Accounting for earnings per share

Keywords: Mazars, Thailand, Accounting, TAS 33, EPS, IAS 33

23 May 2022

What are earnings per share?

Earnings per share are a company's net profit divided by the number of ordinary shares it has outstanding.

Thai Accounting Standard (TAS) 33, ‘Earnings per Share’, addresses this. Therefore, the calculation and disclosure of earnings per share must comply with this standard, and applies to the separate or individual financial statements of an entity or the consolidated financial statements of a group with a parent:

  1. the ordinary shares or potential ordinary shares of which are traded in a public market (a domestic or foreign stock exchange or an over-the-counter market, including local and regional markets); or
  2. which files, or is in the process of filing, its financial statements with a securities commission or other regulatory organization for the purpose of issuing ordinary shares in a public market.

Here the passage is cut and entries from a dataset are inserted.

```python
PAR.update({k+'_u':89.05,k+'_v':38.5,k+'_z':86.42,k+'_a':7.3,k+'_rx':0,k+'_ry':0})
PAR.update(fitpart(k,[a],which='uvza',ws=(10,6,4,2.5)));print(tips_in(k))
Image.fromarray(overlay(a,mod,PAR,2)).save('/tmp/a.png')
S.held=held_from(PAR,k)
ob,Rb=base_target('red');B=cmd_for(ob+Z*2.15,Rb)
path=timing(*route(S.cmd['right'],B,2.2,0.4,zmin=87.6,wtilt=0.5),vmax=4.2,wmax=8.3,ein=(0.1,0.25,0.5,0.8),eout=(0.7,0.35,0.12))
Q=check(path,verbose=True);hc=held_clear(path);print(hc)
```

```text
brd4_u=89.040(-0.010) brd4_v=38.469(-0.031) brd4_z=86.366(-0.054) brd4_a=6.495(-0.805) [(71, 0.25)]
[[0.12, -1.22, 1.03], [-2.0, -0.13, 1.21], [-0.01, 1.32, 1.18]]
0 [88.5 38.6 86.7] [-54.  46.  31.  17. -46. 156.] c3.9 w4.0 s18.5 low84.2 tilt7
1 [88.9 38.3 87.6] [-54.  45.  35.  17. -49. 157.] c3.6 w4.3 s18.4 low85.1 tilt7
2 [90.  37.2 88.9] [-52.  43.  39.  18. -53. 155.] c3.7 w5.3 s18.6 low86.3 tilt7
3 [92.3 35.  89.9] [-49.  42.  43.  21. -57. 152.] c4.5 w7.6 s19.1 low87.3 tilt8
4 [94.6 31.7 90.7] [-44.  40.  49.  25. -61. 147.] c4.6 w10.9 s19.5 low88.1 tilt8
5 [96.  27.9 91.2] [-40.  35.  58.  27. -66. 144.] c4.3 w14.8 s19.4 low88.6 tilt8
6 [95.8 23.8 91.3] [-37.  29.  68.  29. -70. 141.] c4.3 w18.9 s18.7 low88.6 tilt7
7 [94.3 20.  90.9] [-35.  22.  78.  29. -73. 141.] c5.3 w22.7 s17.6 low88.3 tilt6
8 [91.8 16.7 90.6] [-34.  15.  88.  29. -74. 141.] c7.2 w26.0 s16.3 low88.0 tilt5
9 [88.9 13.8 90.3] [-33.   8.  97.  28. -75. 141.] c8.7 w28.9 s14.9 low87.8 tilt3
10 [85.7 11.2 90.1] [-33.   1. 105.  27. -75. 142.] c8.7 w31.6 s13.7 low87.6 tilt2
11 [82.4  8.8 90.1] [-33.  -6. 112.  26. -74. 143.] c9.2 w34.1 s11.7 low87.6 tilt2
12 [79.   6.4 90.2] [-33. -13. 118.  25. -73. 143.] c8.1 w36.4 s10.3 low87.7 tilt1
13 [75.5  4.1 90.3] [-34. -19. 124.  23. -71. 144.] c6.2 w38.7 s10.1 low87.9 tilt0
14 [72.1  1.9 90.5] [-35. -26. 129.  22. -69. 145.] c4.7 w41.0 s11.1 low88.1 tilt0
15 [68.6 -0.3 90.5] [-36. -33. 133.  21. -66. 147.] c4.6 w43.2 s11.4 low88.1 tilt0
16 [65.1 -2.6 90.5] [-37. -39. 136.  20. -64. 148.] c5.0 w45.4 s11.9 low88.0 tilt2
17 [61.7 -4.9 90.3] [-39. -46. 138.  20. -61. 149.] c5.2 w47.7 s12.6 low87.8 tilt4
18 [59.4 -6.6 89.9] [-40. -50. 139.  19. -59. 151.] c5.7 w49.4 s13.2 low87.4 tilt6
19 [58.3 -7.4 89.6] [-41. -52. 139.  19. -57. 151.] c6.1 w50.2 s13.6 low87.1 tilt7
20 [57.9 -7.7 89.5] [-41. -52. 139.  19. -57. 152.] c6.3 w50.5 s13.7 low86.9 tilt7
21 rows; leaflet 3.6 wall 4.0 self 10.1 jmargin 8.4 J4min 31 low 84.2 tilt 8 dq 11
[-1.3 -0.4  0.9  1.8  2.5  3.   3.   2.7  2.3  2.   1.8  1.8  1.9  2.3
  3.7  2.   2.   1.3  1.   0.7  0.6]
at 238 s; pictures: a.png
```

Whilst disclosure of EPS is only mandatory for publicly accountable entities reporting under Thai Financial Reporting Standards, the Thai Federation of Accounting Professions allows non-publicly accountable entities to calculate EPS and to disclose this in their financial statements as additional information which might be helpful for users of the financial statements. The calculation and disclosure must be done in compliance with TAS 33.

Calculating earnings per share

An entity must calculate basic EPS for profit or loss attributable to ordinary equity holders of the parent entity and, if presented, profit or loss from continuing operations attributable to those equity holders.

EPS must be calculated by dividing profit or loss attributable to ordinary equity holders of the parent entity (the numerator) by the weighted average number of ordinary shares outstanding (the denominator) during the period.

When calculating basic EPS, the amounts attributable to ordinary equity holders of the parent entity in respect of; (a) profit or loss from continuing operations attributable to the parent entity, and (b) profit or loss attributable to the parent entity, shall be the amounts for (a) and (b) adjusted for the after-tax amounts of preference dividends, differences arising on the settlement of preference shares, and other similar effects of preference shares classified as equity.

Scenario

As of 31 December 2020, Company A had issued 150,000 ordinary shares at a par value of THB 100 each. Therefore, total share capital was THB 15,000,000.

On 30 June 2021, the board of directors passed a resolution to increase the Company’s ordinary share capital from THB 15 million to THB 20 million (divided into 200,000 ordinary shares at a par value of THB 100 each).  

Company A issued additional shares for which the shareholders subscribed and registered the increase in share capital with the Department of Business Development on 1 July 2021.

Company A’s profit for 2021 was THB 30 million.

Issue

How should EPS be calculated? 

Response

TAS 33 states that, when calculating basic EPS, the number of ordinary shares shall be the weighted average number of ordinary shares outstanding during the period. As a result, Company A’s earnings per share should be calculated as follows:

Authorized share capital

Number of shares

Days

Calculation

Total weighted average number of ordinary shares

Ordinary shares

150,000

365

150,000 x
365 / 365

150,000.00

 

50,000

184
(1 July 2021 to
31 December 2021

50,000 x
184 / 365

25,205.48

Total

200,000

 

 

175,205.48

 

Profit in 2021

THB 30,000,000

Weighted average number of ordinary shares

175,205.48

Earnings per share

THB 171.23

Therefore, Company A’s earnings per share for 2021 were THB 171.23.

When disclosing EPS, Company A must disclose the amounts used as the numerators to calculate basic EPS, and the weighted average number of ordinary shares used as the denominator when calculating basic EPS, as well as a reconciliation of these two numbers.

References (in Thai language): TAS 33, and IAS 33.